The authors developed a rat-tail model to investigate the hypothesis that vertebral wedging during growth in progressive spinal deformities results from asymmetric loading in a “vicious cycle.”Objectives.
To document growth curves with axial compression or distraction applied to tail vertebrae to determine whether compression load slows growth and distraction accelerates it.Summary of Background Data.
Progression of skeletal deformity during growth is believed to be governed by the Hueter-Volkmann law, but there is conflicting evidence to support this idea.Methods.

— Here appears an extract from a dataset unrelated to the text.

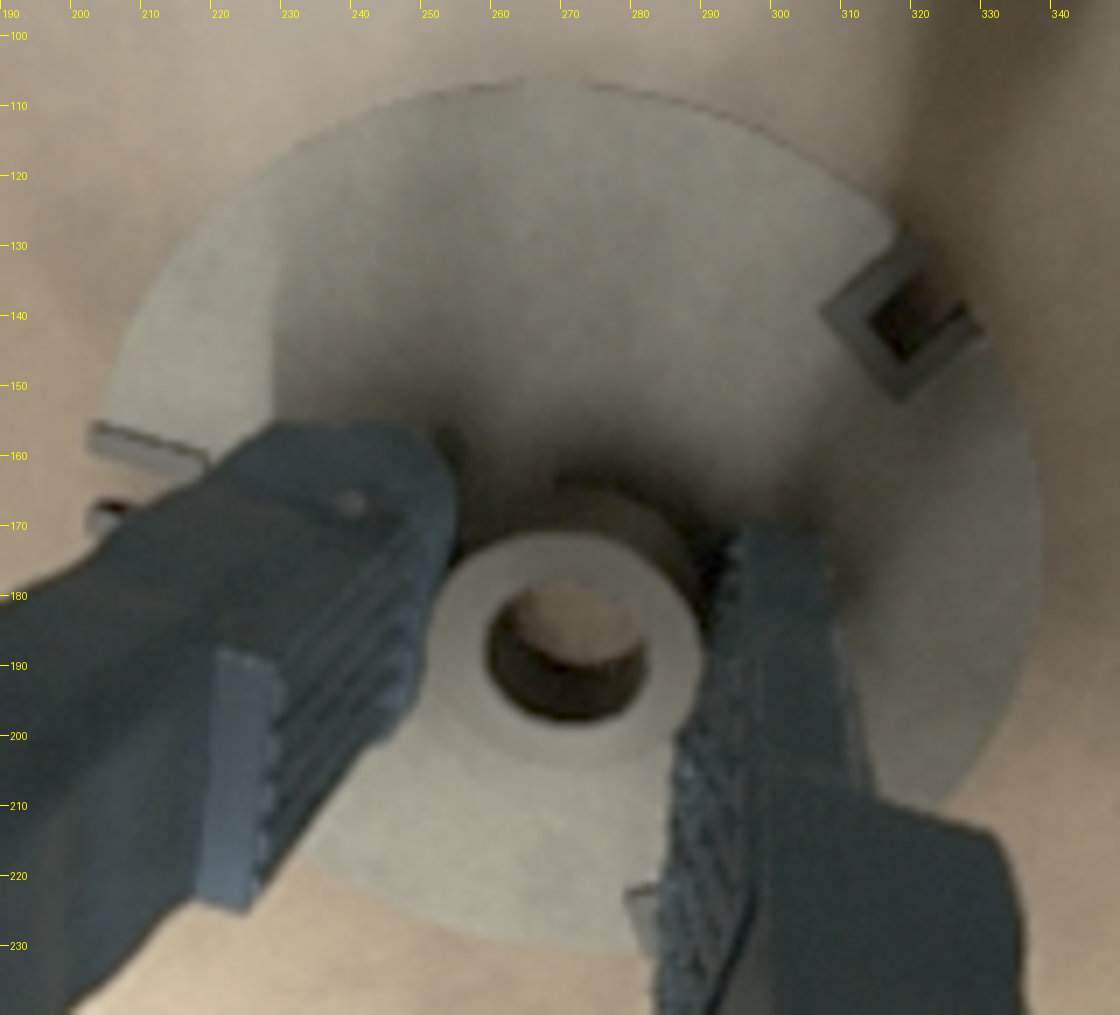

Twenty-eight 6-week-old Sprague-Dawley rats were assigned to one of three groups: compression loading, distraction loading, or sham (apparatus applied without loading). Under general anesthesia, two 0.7-mm diameter stainless steel percutaneous pins were used to transfix each of two vertebrae. The pins were glued to 25-mm diameter external ring fixators. Springs (load rate, 35 g/mm) were installed on three stainless steel threaded rods that were passed through holes in each ring and compressed with nuts to apply compression or distraction forces between 25-75% of bodyweight. Vertebral growth rates in μm/day were measured by digitizing the length of the vertebrae images in radiographs taken 0, 1, 3, 5, 7, and 9 weeks later.Results.
The loaded vertebrae grew at 68% of control rate for compressed vertebrae and at 114% for distracted vertebrae. (Differences statistically significant, P < 0.01 by analysis of variance.) For the compressed vertebrae, the pinned vertebrae, which were loaded at one of their two growth cartilages, grew at a reduced rate (85%), although this effect was not apparent for the distraction animals.Conclusions.
The findings confirm that vertebral growth is modulated by loading, according to the Hueter-Volkmann principle. The quantification of this relationship will permit more rational design of conservative treatment of spinal deformity during the adolescent growth spurt.